Pompeyo notaba que estaba enojada, y eso le irritaba. ¡Mujeres! ¡Él, que estaba a punto de marchar a la primera guerra importante de su vida, y aquella criatura insignificante se dedicaba a escenificar su propio drama! ¿Es que las mujeres no tenían sentido común?
– Eres mi primera esposa -dijo.
– ¿Primera esposa?
– Algo provisional.
– ¡Ah, ya! -replicó ella, pensativa-. Algo provisional. Quieres decir, supongo, la hija del juez.

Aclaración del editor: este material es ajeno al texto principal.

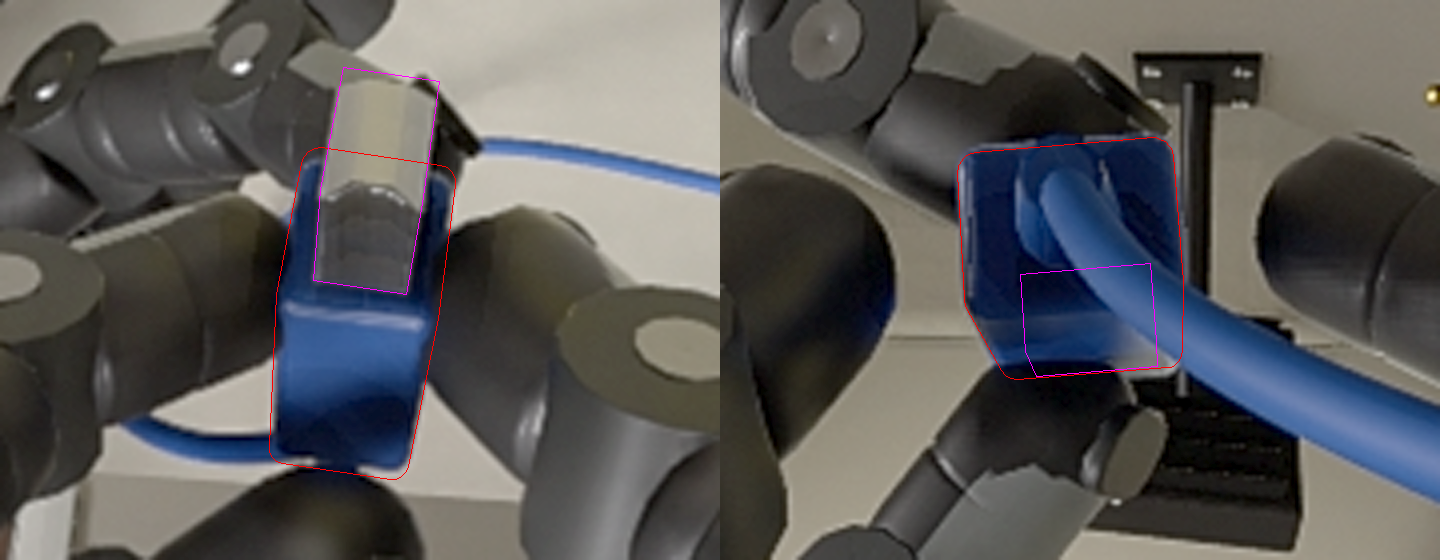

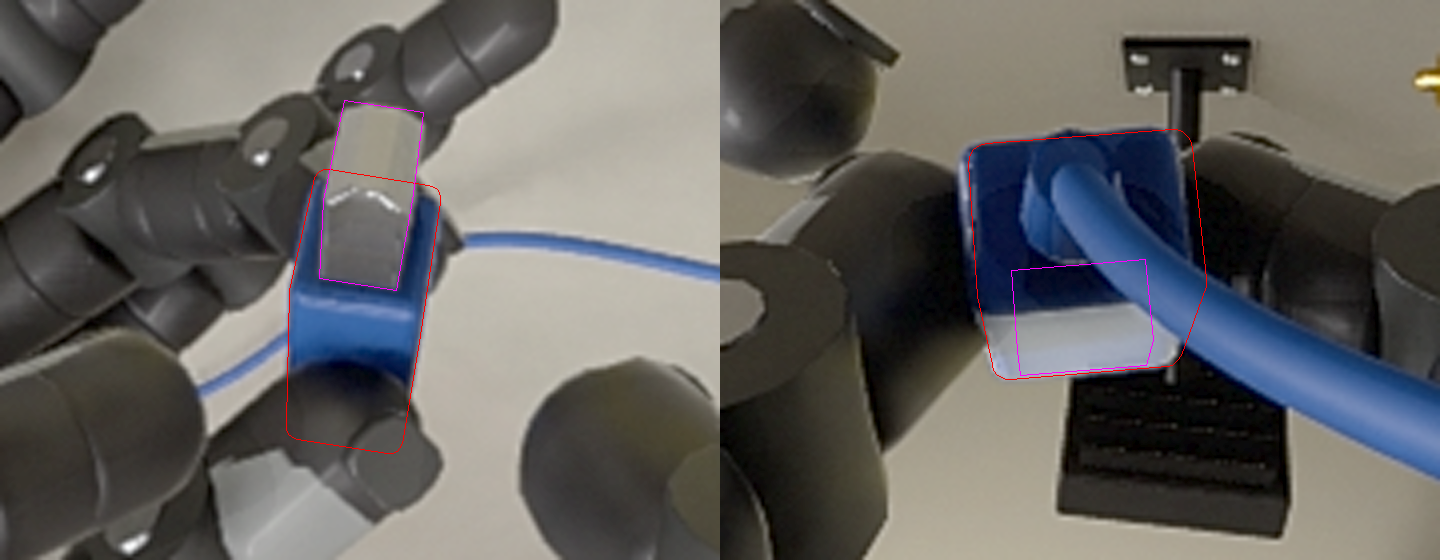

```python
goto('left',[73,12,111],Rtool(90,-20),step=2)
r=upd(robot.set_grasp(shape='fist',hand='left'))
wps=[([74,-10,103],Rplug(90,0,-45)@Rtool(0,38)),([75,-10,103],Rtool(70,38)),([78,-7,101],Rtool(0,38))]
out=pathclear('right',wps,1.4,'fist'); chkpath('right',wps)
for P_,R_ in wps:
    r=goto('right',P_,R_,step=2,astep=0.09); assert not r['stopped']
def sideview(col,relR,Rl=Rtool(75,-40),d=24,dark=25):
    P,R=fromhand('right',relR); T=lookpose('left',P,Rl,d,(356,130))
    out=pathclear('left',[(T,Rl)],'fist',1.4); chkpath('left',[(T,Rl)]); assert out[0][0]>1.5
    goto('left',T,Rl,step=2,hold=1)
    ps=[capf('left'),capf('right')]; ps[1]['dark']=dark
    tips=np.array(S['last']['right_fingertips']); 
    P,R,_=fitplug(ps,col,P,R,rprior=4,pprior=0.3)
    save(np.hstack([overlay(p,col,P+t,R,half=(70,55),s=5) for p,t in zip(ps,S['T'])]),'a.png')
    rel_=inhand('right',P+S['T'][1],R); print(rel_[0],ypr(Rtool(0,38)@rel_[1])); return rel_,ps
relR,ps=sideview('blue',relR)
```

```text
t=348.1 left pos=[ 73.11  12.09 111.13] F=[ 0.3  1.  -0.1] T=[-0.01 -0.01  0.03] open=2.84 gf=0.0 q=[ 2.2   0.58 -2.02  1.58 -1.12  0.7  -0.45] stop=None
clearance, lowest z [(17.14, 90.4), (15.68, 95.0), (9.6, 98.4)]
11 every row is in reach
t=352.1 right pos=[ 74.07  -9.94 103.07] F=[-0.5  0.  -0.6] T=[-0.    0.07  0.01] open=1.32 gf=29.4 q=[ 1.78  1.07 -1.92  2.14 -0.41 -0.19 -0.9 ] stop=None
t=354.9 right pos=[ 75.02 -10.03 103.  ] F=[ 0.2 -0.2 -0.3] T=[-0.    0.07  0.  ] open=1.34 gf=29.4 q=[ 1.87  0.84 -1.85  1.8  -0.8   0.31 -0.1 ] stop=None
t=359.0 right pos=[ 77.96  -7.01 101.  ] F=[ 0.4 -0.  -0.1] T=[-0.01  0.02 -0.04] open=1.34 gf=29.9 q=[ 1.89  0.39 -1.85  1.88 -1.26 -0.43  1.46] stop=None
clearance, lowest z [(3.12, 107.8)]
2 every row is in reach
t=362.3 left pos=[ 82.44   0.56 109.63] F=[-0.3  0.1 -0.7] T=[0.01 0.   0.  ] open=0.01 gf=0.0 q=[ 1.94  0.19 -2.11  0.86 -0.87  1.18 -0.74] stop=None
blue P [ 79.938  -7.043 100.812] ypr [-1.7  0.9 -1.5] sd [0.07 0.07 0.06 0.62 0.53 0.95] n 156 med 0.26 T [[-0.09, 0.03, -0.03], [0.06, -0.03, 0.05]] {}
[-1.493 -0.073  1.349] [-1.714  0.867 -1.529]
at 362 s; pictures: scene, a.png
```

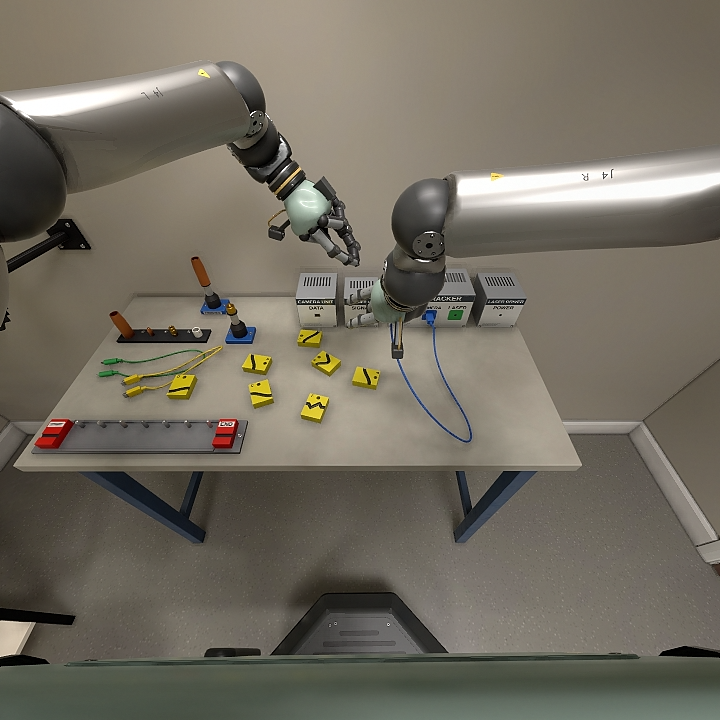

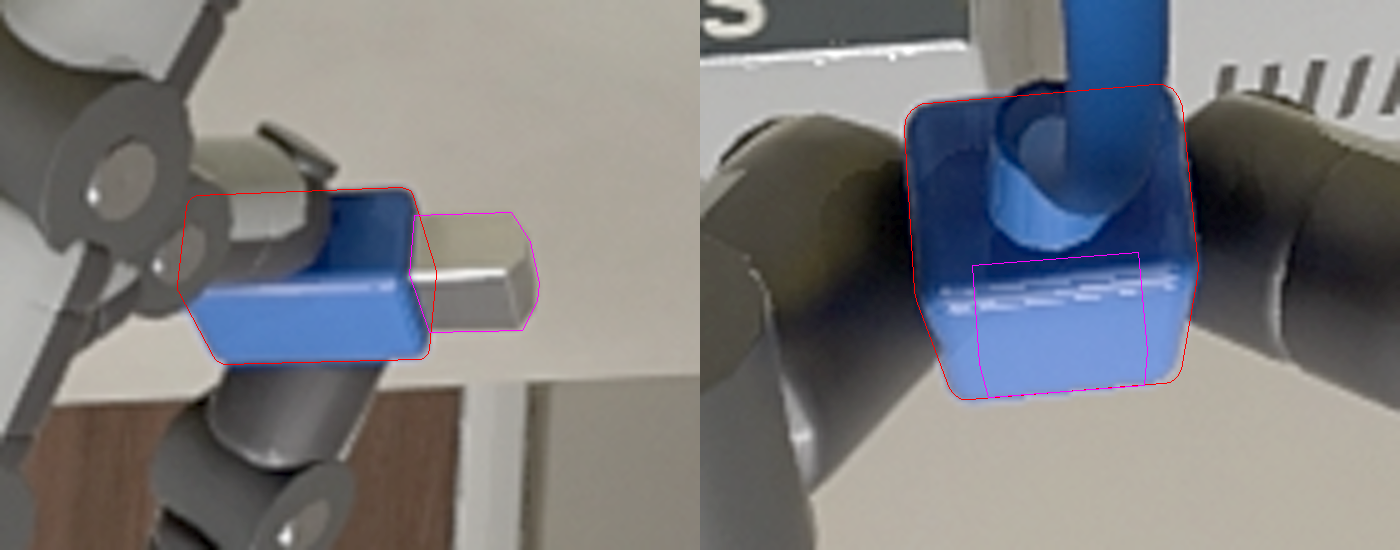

– Bueno, no digas que no lo sabías.
– Pero de eso hace mucho tiempo; pensé que era cosa pasada y que me amabas. Mi familia es de origen senatorial; no soy una cualquiera.
– Para un hombre ordinario, no. Pero para mí no eres suficiente.
– Oh, Magnus. ¿De dónde te viene ese engreimiento? ¿Por eso nunca te satisfaces dentro de mí? ¿Porque no soy de bastante calidad para darte hijos?
– ¡Sí! -gritó él, dirigiéndose a la puerta.
Ella le siguió con la lamparita en la mano, sin preocuparse porque les oyesen.
– ¡Pero sí que te servía cuando Cinna quería arruinarte!
– Eso ya lo hemos dicho -replicó él, apretando el paso.
– ¡Qué bien te ha venido que Cinna haya muerto!
– Una suerte para Roma y para todos los buenos romanos.
– ¡Tú mandaste asesinarle!
Las palabras resonaron en aquel pasillo de piedra de amplitud suficiente para dar paso a un ejército. Pompeyo se detuvo.
– Cinna murió en una reyerta de borrachos con unos reclutas.
– En Ancona; tu ciudad, Magnus. ¡Tu ciudad! ¡Y poco después de que tú fueras allí a verle! -gritó ella.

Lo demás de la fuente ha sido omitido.